El genoma y el transcriptoma de la planta parásita Striga secuenciada



El genoma de la planta parásita Striga, comúnmente conocida como bruja, ha sido secuenciada por primera vez por los genetistas de plantas de RIKEN.


por RIKEN


Este análisis genético ofrece información sobre cómo evolucionaron las plantas parásitas y una herramienta para mejorar el monitoreo y el control de la costosa hierba.

Striga, una plaga agrícola importante, causa miles de millones de dólares en pérdidas de cosechas anualmente. Se nutre de las raíces de las plantas hospederas , privándolas de agua y nutrientes. Los herbicidas y la eliminación mecánica pueden controlar la maleza, pero estos métodos son costosos y no eliminan las semillas del suelo.

Para mejorar nuestra comprensión de la evolución y la biología de Striga, el equipo de Ken Shirasu en el Centro RIKEN para la Ciencia de Recursos Sostenibles ha secuenciado el genoma de una especie de Striga que invadió los Estados Unidos en la década de 1950. También secuenciaron el transcriptoma de las especies de Striga más devastadoras.

El equipo identificó aproximadamente 35,000 genes codificadores de proteínas en el genoma, y ​​su análisis reveló evidencia de dos eventos de duplicación del genoma completo en su evolución. Más significativamente, encontraron evidencia de que el genoma de Striga evolucionó en tres fases, como lo sugieren las teorías de la evolución de plantas parasitarias.

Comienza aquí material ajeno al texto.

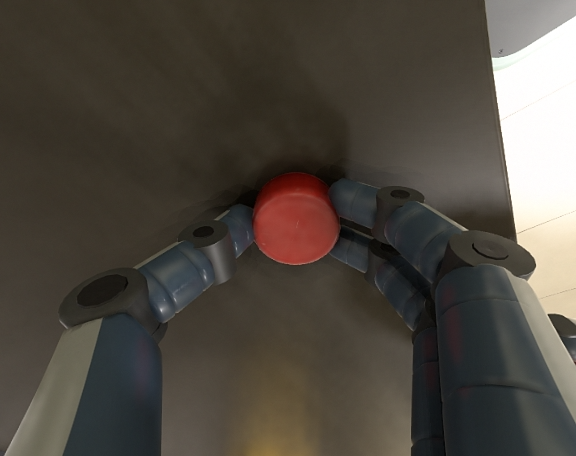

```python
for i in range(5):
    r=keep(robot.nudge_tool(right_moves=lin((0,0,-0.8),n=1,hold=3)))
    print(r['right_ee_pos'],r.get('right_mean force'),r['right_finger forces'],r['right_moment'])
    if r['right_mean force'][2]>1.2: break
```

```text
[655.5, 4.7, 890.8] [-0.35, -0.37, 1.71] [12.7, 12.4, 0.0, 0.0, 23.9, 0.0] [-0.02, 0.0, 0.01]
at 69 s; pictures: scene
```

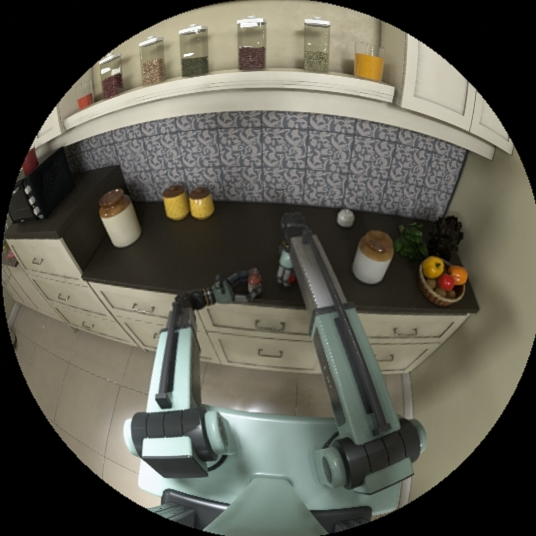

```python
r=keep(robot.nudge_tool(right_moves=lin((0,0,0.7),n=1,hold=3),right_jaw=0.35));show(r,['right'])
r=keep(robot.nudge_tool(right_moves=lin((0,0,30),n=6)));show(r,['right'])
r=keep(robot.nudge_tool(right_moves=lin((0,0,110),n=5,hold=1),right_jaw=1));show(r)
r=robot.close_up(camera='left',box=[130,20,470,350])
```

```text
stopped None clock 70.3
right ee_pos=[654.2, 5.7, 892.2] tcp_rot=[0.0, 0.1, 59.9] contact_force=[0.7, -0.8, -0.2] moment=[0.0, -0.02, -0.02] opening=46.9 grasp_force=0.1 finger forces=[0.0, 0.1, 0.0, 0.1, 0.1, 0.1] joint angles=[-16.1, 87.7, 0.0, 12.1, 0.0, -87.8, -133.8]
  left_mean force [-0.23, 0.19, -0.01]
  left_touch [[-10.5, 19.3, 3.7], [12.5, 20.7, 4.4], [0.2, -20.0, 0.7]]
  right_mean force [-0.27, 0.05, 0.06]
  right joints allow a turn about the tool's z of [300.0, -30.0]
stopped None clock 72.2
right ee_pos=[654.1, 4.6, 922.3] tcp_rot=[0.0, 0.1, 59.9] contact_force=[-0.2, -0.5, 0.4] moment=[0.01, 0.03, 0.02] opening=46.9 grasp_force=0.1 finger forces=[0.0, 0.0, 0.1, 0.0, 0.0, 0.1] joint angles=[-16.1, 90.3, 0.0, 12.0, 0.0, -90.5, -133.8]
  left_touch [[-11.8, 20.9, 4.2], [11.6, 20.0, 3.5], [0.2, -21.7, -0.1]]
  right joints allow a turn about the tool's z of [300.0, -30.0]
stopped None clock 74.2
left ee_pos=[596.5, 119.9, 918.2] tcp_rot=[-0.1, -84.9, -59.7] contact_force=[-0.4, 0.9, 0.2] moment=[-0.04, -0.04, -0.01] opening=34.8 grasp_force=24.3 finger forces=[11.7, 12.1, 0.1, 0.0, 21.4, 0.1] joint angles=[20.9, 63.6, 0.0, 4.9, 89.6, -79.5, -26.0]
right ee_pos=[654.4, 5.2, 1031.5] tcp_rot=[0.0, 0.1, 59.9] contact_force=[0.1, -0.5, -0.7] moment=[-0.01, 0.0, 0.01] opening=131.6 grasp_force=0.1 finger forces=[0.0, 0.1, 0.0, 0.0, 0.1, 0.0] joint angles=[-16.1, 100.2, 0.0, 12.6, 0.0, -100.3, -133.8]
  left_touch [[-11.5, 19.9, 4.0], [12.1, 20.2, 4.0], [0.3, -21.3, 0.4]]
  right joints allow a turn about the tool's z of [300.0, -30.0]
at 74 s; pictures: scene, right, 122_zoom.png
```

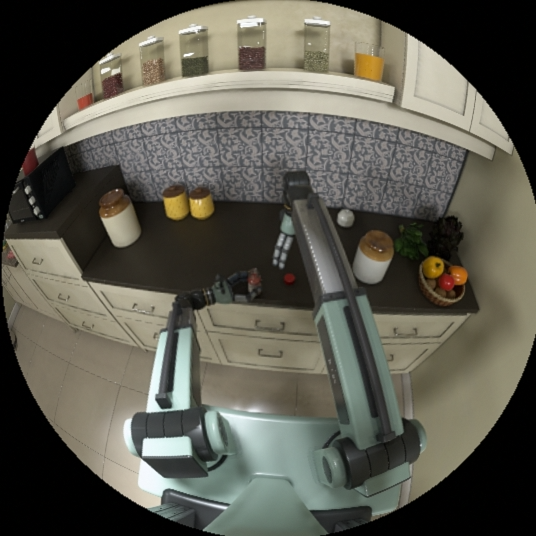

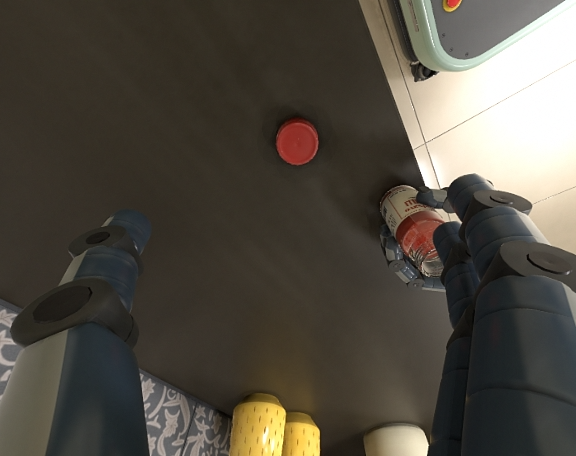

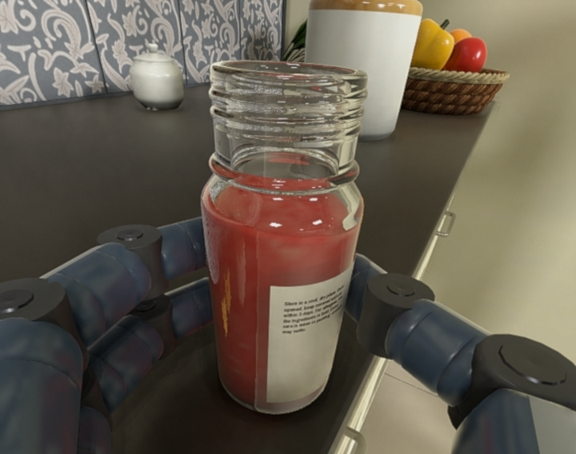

Fotografía por: USDA APHIS PPQ Archive Crédito de imagen al Jardín Botánico Nacional de Australia

Primero, Striga adquirió genes para formar su raíz infecciosa reutilizando genes normalmente involucrados en la regulación de las raíces laterales.

Luego, el parásito perdió ciertas funciones a favor de obtener un recurso del host. Por ejemplo, las familias de genes relacionadas con la fotosíntesis se redujeron en Striga porque depende del carbono de su huésped. Striga también perdió muchos genes responsables de la respuesta hormonal a los estímulos ambientales, como la pérdida de agua.

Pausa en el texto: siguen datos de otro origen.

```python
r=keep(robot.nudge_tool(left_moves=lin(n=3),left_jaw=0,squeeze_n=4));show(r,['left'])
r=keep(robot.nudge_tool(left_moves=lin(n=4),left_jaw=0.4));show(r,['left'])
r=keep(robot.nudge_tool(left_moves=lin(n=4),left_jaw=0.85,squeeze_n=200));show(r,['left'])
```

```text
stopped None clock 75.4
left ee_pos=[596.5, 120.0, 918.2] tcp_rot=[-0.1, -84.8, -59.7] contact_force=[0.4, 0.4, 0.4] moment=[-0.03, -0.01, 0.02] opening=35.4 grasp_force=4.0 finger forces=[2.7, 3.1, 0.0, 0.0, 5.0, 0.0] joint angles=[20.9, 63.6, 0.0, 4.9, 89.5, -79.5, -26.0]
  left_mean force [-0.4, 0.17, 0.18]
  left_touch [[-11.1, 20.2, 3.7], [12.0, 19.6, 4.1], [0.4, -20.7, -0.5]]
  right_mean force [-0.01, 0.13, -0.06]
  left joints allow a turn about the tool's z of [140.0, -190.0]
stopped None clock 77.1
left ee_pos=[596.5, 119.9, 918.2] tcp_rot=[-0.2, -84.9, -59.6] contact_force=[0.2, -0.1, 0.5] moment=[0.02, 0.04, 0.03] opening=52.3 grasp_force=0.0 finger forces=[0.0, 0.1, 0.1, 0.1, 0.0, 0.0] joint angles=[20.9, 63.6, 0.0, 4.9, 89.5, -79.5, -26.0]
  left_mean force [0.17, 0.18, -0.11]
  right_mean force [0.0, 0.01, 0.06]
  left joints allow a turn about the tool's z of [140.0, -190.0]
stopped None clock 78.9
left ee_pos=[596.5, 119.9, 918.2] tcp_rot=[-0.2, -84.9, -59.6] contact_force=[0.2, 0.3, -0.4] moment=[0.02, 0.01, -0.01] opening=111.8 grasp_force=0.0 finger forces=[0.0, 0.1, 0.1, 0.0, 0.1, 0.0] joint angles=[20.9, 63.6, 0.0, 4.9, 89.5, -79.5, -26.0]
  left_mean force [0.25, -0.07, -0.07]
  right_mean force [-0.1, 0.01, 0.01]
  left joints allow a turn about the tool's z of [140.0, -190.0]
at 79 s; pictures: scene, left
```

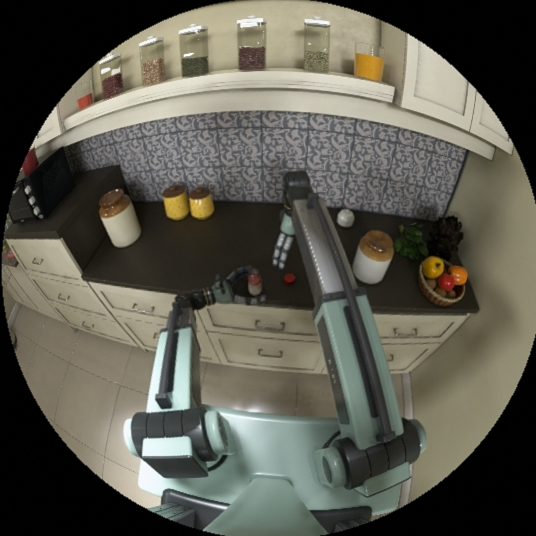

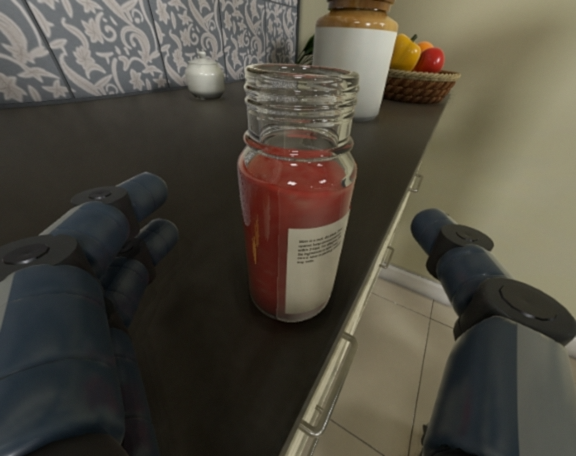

La relación se vuelve más especializada en hosts específicos. Las semillas y plántulas de Striga detectan a su huésped mediante la detección de hormonas conocidas como estrigolactonas. La familia de genes con detección de estrigolactona se expandió dramáticamente en Striga, permitiendo que las plántulas reconozcan y colonicen en una amplia gama de huéspedes.

«La expansión de la familia de genes con detección de estrigolactona fue sorprendente», dice Shirasu. «También descubrimos que muchos de estos genes se expresan no en semillas sino en raíces, lo que significa que algunos de los miembros de la familia de genes están haciendo algo más que controlar la germinación».

Finalmente, la comparación del genoma de Striga con otros genomas de plantas reveló varias transferencias de grandes fragmentos genómicos entre especies. Esto sugiere que Striga puede adquirir material genético de sus anfitriones, lo que puede haber afectado su evolución.

Estos hallazgos abren la puerta a más análisis genéticos y genómicos. «Con estos datos genómicos, actualmente también podemos monitorear la propagación de Striga en el campo a nivel del genoma», dice Shirasu. «Esto significa que podemos aprender cómo Striga se está adaptando para infectar los cultivares actuales o para evitar agroquímicos, lo que podría proporcionar una estrategia para seleccionar cultivares y productos químicos».